General Motors: This car stock is dirt cheap.
General Motors is one of the world’s leading car manufacturers and has its headquarters in the USA. In collaboration with strategic partners, the company produces vehicles and vans in 30 countries worldwide. The group’s most prominent brands include Buick, Cadillac, Chevrolet, and GMC.
Disappointing results – Still beats analyst forecasts In the fourth quarter, revenue decreased from US$43.11 billion in the previous year to US$42.98 billion, but still exceeded analyst expectations of US$39.47 billion. Earnings per share decreased from US$2.12 to US$1.24, but still beat analyst estimates of US$1.14. This shows that even with lackluster results, one can still succeed.
CFO remains optimistic „We expect wholesale volume to grow as we recover from the impact of the strike and continue our track record of market share gains, primarily driven by higher EV volume,“ said Chief Financial Officer Jacobson.
GM raises annual forecast This is also reflected in the optimistic annual forecast. For 2024, the car manufacturer predicts earnings per share of US$8.50 to US$9.50, which is higher than previous expectations of US$7.68. Analysts are expecting US$7.76.

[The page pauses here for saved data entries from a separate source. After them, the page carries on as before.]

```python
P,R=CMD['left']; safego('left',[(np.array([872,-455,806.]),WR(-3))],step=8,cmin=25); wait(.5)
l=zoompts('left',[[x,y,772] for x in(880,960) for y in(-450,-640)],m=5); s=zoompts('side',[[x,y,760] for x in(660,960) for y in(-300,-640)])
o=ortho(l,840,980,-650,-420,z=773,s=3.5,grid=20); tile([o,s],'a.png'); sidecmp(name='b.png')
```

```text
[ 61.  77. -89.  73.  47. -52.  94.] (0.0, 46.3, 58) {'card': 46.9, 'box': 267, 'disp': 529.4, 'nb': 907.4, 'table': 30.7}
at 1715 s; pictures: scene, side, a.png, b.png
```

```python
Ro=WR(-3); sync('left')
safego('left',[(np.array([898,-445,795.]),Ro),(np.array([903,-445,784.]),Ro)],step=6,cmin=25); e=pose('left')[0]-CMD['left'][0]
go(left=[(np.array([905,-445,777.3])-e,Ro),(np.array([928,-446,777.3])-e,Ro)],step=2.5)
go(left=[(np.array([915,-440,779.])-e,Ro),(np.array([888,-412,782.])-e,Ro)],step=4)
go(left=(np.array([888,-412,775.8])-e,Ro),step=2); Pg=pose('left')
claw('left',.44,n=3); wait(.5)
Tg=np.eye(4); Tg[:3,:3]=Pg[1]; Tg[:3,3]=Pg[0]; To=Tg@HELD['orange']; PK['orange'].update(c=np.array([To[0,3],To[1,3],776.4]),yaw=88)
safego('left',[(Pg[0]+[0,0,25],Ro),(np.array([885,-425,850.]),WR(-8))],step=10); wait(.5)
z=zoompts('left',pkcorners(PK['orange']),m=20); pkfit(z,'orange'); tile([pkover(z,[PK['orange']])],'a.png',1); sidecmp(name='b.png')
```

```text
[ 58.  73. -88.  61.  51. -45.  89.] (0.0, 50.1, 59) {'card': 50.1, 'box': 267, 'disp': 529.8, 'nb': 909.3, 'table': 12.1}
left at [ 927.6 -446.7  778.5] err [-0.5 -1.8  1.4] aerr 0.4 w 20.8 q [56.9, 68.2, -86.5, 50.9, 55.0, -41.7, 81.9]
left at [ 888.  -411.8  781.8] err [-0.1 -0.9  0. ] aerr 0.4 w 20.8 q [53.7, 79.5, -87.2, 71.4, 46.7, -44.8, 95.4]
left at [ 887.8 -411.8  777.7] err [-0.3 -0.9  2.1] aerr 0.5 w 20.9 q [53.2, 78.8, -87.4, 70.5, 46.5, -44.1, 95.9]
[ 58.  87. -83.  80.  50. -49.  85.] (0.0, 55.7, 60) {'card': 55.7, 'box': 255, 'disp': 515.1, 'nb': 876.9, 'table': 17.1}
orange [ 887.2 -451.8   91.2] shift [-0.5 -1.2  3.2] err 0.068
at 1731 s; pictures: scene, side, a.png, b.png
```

Analysts with a wide range of price targets Conclusion: This looks good. Since the beginning of the year, the stock has been on a nice uptrend. Although the price targets from analysts range from US$28 to US$95, overall sentiment among analysts is positive. 17 out of 25 analysts recommend buying, 7 recommend holding, and only one analyst prefers selling. The average analyst price target is US$45. With a P/E ratio of 4.5, the car stock is extremely cheap.